Applying for Credit Cards in RetirementThere are plenty of things to look forward to in retirement, but better access to credit cards is unfortunately not one of them. Senior Australians often find it difficult to apply for new credit cards as most retirees do not earn a steady wage… in the traditional sense, at least. This is unfortunate, as new credit cards often come with generous sign-up bonus points. But there are some ways to improve your chances of being approved for new credit cards in retirement.

One member’s credit card application was recently knocked back due to their income not meeting the bank’s requirements. Yet this member believes they are in a better financial position now, in retirement, than they have ever been.

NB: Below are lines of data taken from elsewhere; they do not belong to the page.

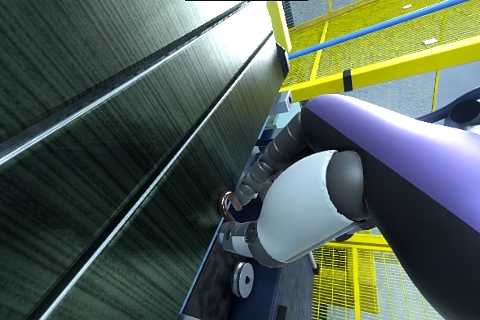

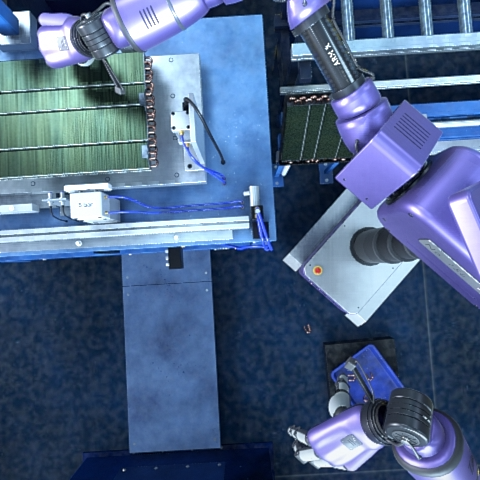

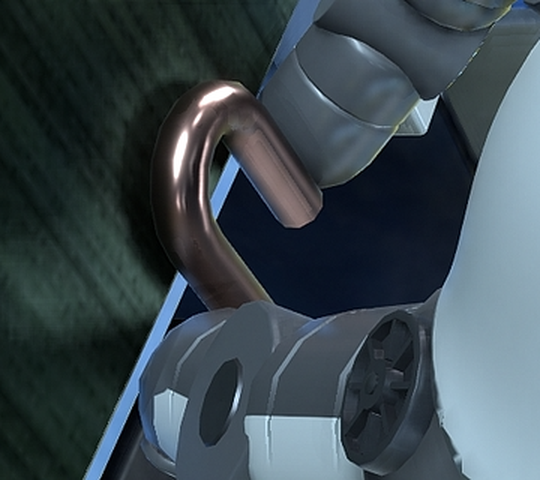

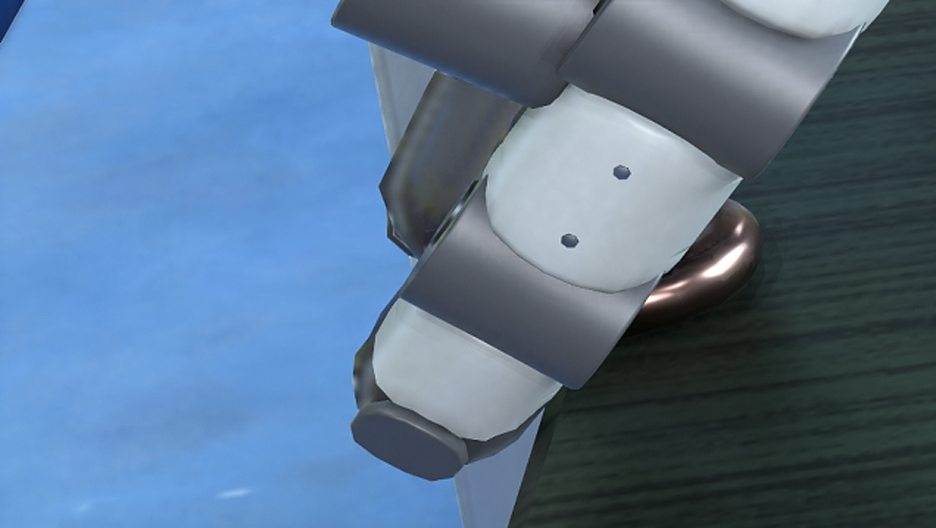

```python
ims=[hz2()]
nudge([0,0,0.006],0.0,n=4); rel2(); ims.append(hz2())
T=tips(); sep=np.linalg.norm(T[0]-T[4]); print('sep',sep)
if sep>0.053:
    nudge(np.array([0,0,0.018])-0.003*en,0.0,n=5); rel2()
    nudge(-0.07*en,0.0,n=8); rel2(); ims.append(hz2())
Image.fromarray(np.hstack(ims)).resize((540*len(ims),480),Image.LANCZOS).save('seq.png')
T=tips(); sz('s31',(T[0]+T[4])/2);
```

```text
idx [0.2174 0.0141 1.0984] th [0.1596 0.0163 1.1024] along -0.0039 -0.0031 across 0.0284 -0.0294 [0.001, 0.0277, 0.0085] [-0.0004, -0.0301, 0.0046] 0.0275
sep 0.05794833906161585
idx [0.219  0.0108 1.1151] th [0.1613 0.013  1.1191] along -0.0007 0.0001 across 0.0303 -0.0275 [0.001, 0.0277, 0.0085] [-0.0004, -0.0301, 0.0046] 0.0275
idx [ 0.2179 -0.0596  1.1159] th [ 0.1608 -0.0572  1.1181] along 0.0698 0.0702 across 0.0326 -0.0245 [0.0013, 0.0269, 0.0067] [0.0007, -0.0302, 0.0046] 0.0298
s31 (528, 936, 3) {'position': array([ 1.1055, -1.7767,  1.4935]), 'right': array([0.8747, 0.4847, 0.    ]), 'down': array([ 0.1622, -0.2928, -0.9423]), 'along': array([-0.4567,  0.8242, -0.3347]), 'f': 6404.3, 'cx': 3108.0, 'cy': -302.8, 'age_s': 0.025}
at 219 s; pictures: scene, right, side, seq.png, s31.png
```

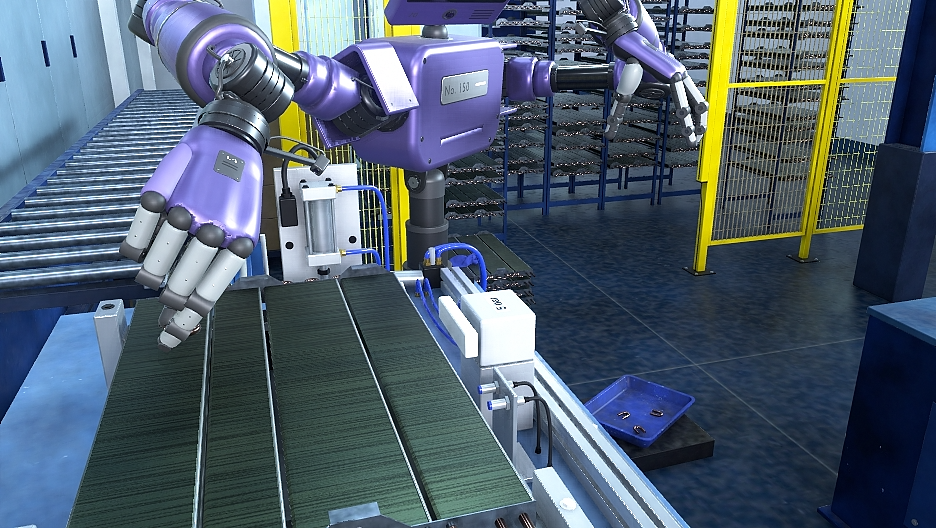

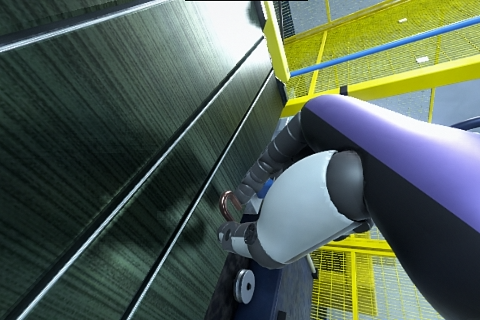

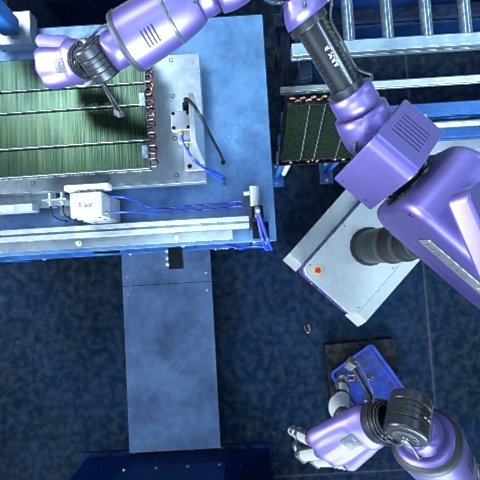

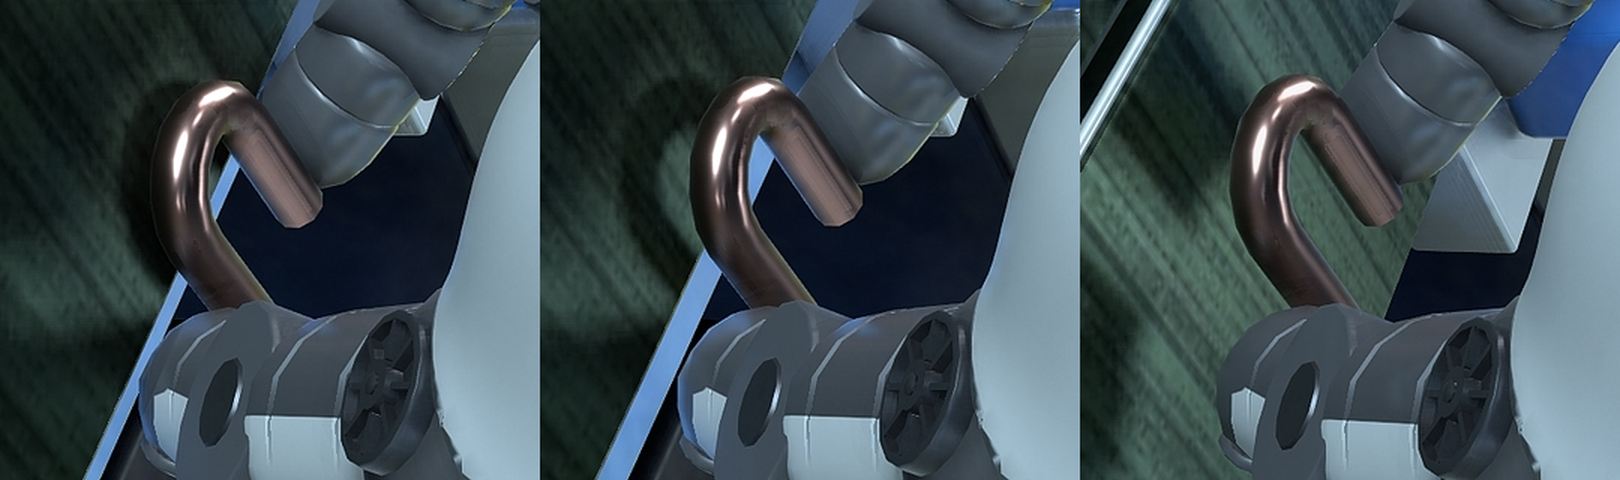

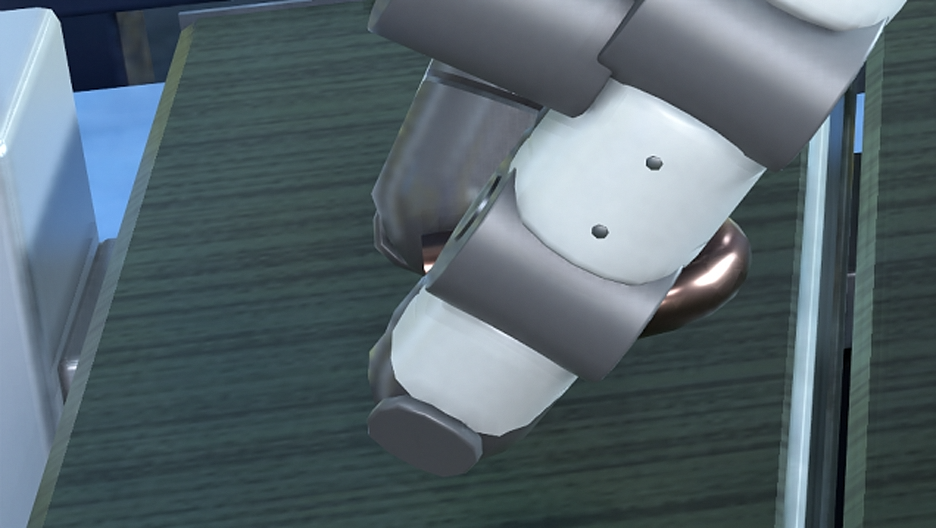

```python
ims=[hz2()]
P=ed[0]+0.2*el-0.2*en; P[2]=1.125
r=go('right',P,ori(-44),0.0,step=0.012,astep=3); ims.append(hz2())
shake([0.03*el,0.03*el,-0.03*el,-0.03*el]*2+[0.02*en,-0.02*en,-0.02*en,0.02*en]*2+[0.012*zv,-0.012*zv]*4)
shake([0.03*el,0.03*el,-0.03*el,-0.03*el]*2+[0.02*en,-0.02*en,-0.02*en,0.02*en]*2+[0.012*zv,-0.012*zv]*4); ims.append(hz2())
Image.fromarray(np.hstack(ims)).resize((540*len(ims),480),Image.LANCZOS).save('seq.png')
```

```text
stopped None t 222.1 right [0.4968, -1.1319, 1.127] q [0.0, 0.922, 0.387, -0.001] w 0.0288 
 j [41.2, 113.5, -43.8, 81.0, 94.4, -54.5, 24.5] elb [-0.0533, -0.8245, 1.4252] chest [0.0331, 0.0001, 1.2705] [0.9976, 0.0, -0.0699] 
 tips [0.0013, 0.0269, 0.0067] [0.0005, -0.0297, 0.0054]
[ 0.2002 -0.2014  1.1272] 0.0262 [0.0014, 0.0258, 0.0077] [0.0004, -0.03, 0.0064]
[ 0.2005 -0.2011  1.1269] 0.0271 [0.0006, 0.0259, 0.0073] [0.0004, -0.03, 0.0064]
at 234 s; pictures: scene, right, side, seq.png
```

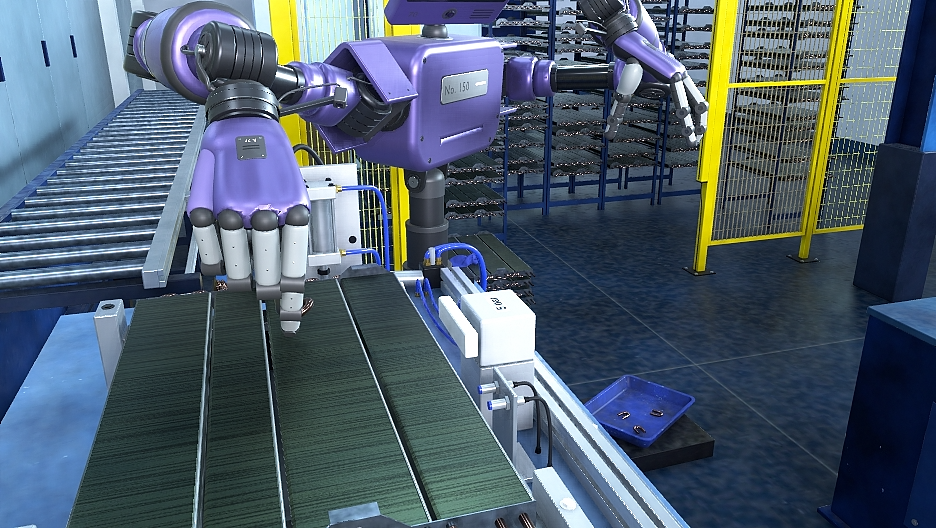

I have platinum VISA credit card and ordinary gold Amex. Recently I tried to go for one a next level CC for the extra points (can’t really recall which). I am now retired, I own my own home which is worth in excess of a million, own two cars and owe nothing to anyone. I pay off my monthly cc bills each month, usually with a 3-5 k spend. However I got knocked back in the online application process because I don’t have a high salary.

This is a relatively common problem. But some retired members have been able to find solutions. If your partner earns sufficient income to meet the bank’s requirements, one option is for them to apply for the card. You can then become a supplementary cardholder. It’s also worth remembering that American Express allows couples to list their combined income when applying for a new Amex card.

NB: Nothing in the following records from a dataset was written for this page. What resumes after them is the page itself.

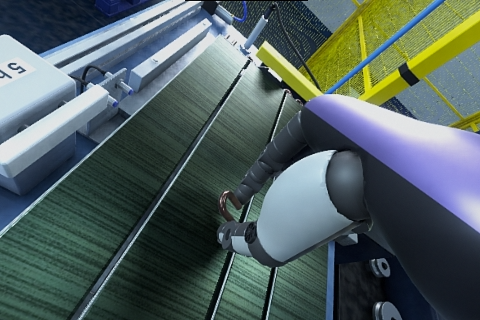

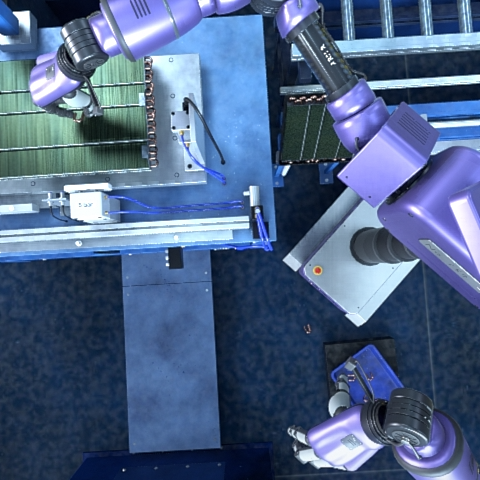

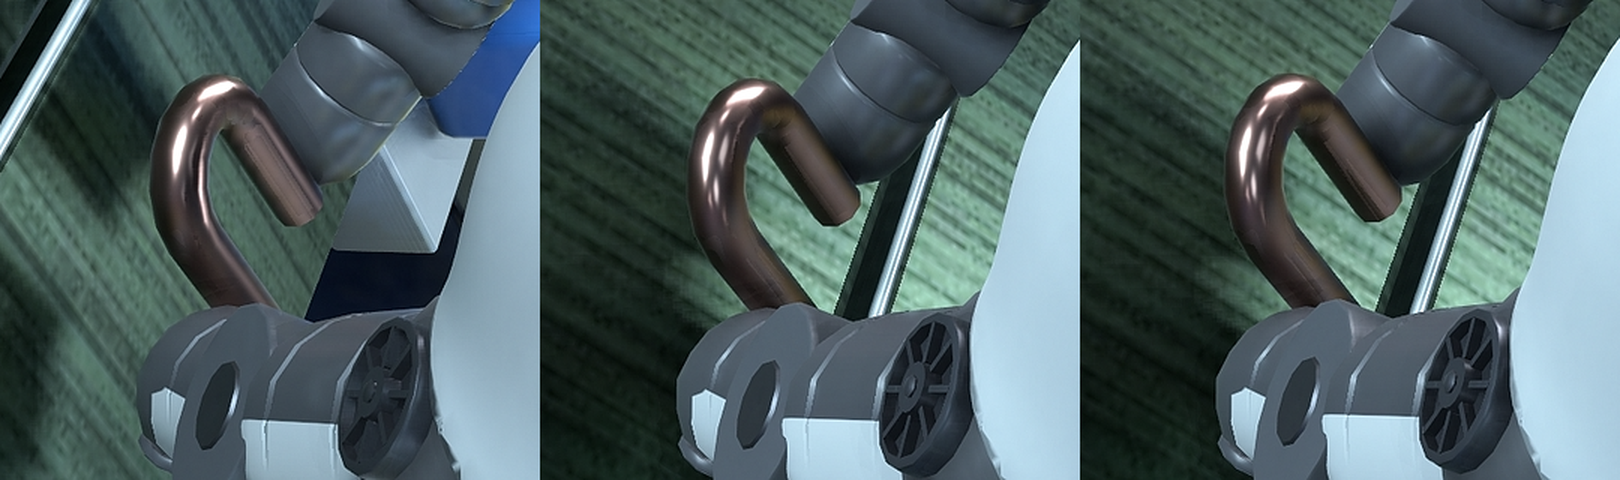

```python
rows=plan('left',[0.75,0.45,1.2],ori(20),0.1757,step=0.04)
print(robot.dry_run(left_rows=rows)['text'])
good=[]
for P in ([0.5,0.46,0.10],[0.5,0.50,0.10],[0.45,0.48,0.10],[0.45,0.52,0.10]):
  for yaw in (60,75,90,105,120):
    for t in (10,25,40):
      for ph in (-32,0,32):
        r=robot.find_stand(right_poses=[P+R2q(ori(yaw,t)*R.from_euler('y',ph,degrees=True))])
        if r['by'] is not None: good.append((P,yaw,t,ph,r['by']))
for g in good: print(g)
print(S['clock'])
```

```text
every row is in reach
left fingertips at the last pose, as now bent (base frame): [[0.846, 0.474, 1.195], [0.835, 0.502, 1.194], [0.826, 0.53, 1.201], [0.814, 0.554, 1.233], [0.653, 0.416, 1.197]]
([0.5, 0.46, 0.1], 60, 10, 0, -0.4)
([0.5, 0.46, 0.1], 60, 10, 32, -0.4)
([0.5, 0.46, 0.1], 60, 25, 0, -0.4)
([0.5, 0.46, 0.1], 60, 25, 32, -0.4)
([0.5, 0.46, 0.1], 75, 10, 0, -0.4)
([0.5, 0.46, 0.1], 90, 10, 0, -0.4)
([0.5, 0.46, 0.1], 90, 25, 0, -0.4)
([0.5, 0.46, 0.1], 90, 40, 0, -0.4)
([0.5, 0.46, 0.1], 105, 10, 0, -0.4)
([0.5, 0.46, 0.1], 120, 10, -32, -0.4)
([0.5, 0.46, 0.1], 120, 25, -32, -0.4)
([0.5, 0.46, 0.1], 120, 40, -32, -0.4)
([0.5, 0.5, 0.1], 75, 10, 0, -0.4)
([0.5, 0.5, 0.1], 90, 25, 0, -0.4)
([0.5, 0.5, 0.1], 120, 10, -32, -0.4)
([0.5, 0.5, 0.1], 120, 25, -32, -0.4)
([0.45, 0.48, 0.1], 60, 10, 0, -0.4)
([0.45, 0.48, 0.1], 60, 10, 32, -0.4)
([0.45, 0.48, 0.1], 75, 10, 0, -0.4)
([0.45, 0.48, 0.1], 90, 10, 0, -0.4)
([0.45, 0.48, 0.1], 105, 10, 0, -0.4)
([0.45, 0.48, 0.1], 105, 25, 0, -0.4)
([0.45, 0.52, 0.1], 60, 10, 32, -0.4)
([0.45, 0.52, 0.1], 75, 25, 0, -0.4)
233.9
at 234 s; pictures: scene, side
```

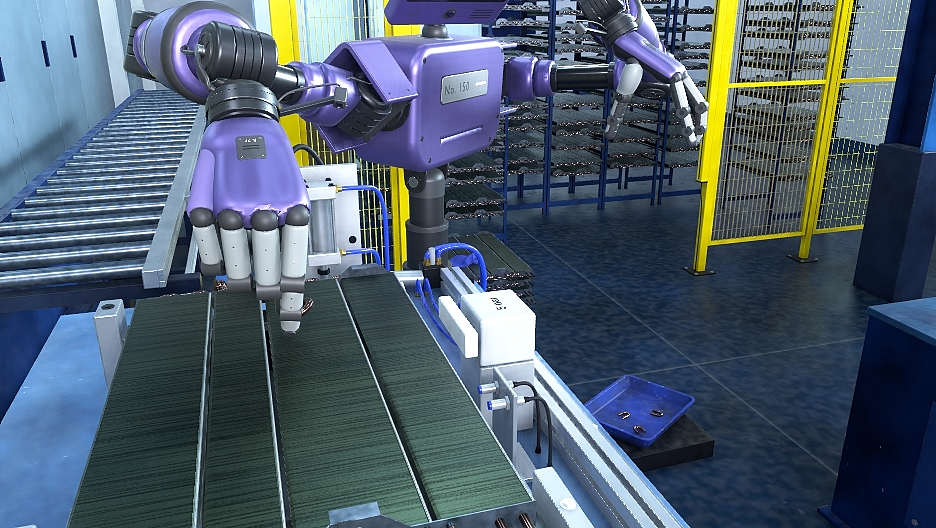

We’re both retired on government pensions, which are certainly not in the high income bracket. However this year we applied for an AMEX Qantas Ultimate card each when they were on 100,000 sign-up points (plus referral bonuses). We used our combined income in the applications.

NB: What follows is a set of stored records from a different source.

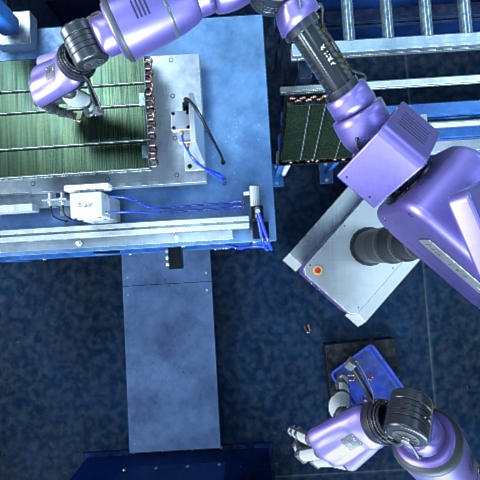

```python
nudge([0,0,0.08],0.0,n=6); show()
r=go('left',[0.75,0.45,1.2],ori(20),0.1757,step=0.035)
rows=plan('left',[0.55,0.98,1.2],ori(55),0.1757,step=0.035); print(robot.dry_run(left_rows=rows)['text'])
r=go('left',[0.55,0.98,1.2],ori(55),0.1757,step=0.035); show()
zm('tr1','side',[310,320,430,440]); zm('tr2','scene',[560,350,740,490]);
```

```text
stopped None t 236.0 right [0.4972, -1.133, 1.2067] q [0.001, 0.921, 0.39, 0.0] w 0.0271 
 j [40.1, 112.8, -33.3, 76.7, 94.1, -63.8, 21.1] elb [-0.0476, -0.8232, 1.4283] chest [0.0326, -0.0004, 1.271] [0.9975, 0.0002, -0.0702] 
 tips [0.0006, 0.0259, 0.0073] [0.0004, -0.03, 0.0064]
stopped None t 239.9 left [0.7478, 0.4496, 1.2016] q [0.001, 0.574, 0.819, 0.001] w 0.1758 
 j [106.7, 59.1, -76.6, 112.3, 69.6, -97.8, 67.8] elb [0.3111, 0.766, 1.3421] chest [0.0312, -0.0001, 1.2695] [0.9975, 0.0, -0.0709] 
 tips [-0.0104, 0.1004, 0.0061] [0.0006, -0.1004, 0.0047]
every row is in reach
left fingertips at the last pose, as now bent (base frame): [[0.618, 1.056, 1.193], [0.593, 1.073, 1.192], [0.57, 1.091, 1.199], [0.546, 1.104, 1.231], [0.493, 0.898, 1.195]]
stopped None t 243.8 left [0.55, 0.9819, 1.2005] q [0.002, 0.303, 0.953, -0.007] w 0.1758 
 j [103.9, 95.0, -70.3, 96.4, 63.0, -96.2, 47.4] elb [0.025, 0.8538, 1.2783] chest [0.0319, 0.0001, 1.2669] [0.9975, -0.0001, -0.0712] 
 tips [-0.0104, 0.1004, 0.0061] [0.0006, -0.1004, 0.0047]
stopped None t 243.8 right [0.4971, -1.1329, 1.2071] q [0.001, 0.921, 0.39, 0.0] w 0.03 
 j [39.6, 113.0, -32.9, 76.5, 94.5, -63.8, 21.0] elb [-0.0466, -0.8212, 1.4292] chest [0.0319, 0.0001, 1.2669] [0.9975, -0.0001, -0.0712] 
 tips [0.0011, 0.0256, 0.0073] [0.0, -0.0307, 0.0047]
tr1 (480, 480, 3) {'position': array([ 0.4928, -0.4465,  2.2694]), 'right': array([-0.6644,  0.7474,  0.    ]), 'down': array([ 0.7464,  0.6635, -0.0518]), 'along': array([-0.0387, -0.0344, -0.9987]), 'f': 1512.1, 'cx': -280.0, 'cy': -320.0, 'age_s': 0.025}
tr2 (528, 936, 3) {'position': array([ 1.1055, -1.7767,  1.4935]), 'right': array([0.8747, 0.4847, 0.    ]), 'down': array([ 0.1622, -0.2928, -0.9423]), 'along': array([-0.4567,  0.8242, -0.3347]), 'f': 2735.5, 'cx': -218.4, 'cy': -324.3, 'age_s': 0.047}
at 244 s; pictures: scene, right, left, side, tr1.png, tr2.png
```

It can be worthwhile applying for a new credit card in person at your local bank branch. Your local bank staff may have a little more flexibility.

This is one of those occasions where you need to be face to face with your bank, and hint that you may need to change banks if they’re not going to accommodate you.

Ultimately, applying for new credit cards in retirement does involve jumping through a few hoops. But if you do have the required income – even if it’s not a traditional salary – some banks will likely accept your application.

I’m retired and don’t have a massive income. I’m a credit card deadbeat, as is my wife. We’ve both had 3 platinum CCs this year and collected sign-on bonuses of 410k. My fee outlay for 225K points was nil while hers was $150… Not all CCs require the applicant to have large incomes, however as a defined benefit SFR I had to jump through a few hoops on my last application.

Thankfully, the banks are slowly beginning to better understand the financial needs of retirees…

I think they are changing their mindset with self funded retirees, as a friend was refused about 18 months ago, the banks must now realise we are not a credit risk just because we are not eligible for a pension!

…But this process will take time. For now, you should expect to hold on to your existing credit cards in retirement for some time.

Yes, I advise anyone who is retired to hang on firmly to the cards they have. If your retirement income is from several sources and/or goes into different bank accounts, your application is very likely to be cnsidered too hard – they are used to dealing only with pay-slips.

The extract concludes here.